Impact of a Functional NKG2D Genetic Variant on Lymphoma Susceptibility and NK Cell Immune Response to Epstein Barr Virus

Background and Methods: NKG2D is an activating receptor expressed by NK cells and various T cell subsets that plays important roles in virus immunity and cancer immune-surveillance. The genetic variant rs1049174 in the NKG2D gene generates two well-defined genotypes: the LNK (low natural killer) and HNK (high natural killer). Notably, rs1049174 occurs within a targeting site for miR-1245, a negative regulator of NKG2D expression, where the LNK allele is more efficiently targeted by miR-1245 than the allele HNK, and thus NK cells from individuals with the LNK genotype display lower NKG2D expression and less efficient NKG2D-mediated functions than NK cells with the HNK genotype. We hypothesized that rs1049174 may influence lymphoma susceptibility given the critical role of immunosurveillance in lymphoma development. We investigated the rs1049174 genotype distribution in a cohort of 679 Vietnamese patients with lymphoma, including 601 non-Hodgkin lymphoma (NHL), 78 Hodgkin lymphoma (HL), and 618 healthy individuals. The potential association of the NKG2D gene variant rs1049174 with the immune responses of NK cells against EBV-infected B cells was also studied. The rs1049174 genotypes were carried out using the TaqMan method, and comparisons were made using chi-square or two-sided Fisher's exact tests. Significance was assessed at the 0.05 level.

Results: The ages of lymphoma patients tested for rs1049174 ranged from 16 to 92 years, with a mean of 53 years, and 58% were male. Compared to the genotype frequency in healthy individuals (HNK 35%), the HNK genotype in lymphoma patients was significantly less frequent (HNK 27%, p = 0.01). This was true even when the patients were categorized into NHL (n = 78, HNK = 27%, p = 0.01) and NHL (n = 610, HNK = 28.2%, p = 0.02), although the association between HNK genotypes was not significant among patients with diffuse large B cell lymphoma (n = 280, HNK = 29.2%, p = 0.07). Notably, among the 310 EBV+ lymphomas in this cohort, the HNK genotype in lymphoma patients was significantly less frequent (HNK 24.2%, p = 0.005) compared with healthy controls, suggesting a link between EBV-induced carcinogenesis and the rs1049174 genotypes.
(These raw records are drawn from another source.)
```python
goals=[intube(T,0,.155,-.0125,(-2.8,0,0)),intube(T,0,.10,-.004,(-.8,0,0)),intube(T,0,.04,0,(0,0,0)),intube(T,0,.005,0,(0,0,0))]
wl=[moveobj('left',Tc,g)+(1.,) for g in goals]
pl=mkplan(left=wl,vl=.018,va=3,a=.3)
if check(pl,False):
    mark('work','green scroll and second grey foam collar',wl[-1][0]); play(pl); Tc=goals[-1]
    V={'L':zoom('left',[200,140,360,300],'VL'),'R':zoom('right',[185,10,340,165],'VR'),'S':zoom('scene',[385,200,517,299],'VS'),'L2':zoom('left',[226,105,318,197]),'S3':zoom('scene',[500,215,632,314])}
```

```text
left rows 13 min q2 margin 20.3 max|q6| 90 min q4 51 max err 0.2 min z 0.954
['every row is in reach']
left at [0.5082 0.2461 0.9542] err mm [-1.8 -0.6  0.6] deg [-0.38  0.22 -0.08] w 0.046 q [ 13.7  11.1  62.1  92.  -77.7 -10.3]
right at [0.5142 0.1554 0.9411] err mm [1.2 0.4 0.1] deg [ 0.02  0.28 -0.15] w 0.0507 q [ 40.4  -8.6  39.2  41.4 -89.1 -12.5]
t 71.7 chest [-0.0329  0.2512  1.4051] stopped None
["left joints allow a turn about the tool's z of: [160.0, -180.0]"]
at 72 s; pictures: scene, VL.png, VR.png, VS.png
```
To assess the NKG2D-mediated immune response in EBV-mediated carcinogenesis, we used flow cytometry time kinetic studies to evaluate the expression of NKG2D ligands (NKG2D-Ls) on the surface of B cells during the in vitro transformation process induced by EBV infection. Among the NKG2D-Ls tested (MICA/B, ULBP1, ULBP2, ULBP3, and ULBP5), we observed that ULBP3 and, to some extent, MICA/B were upregulated in EBV-infected B cells, reaching their highest expression level by day 7 after infection, while gradually decreasing their expression to become almost undetectable by three weeks after EBV infection. In cytotoxicity studies, freshly isolated autologous NK cells recognized and eliminated a considerable fraction of EBV-infected B cells, and these effects were attenuated by the prior exposure of NK cells to an anti-NKG2D blocking antibody, supporting the involvement of the NKG2D axis in NK cell immunity to EBV-infected B cells. Importantly, NK cells from individuals with the HNK genotype were significantly more effective than NK cells with the LNK genotype in eliminating their corresponding autologous EBV-infected B cells and more efficiently preventing their transformation into lymphoblastoid cells.

Conclusions: The NKG2D variants may influence cancer immunosurveillance, including NK cell immunity against EBV infection, and thus determine susceptibility to EBV-associated malignancies.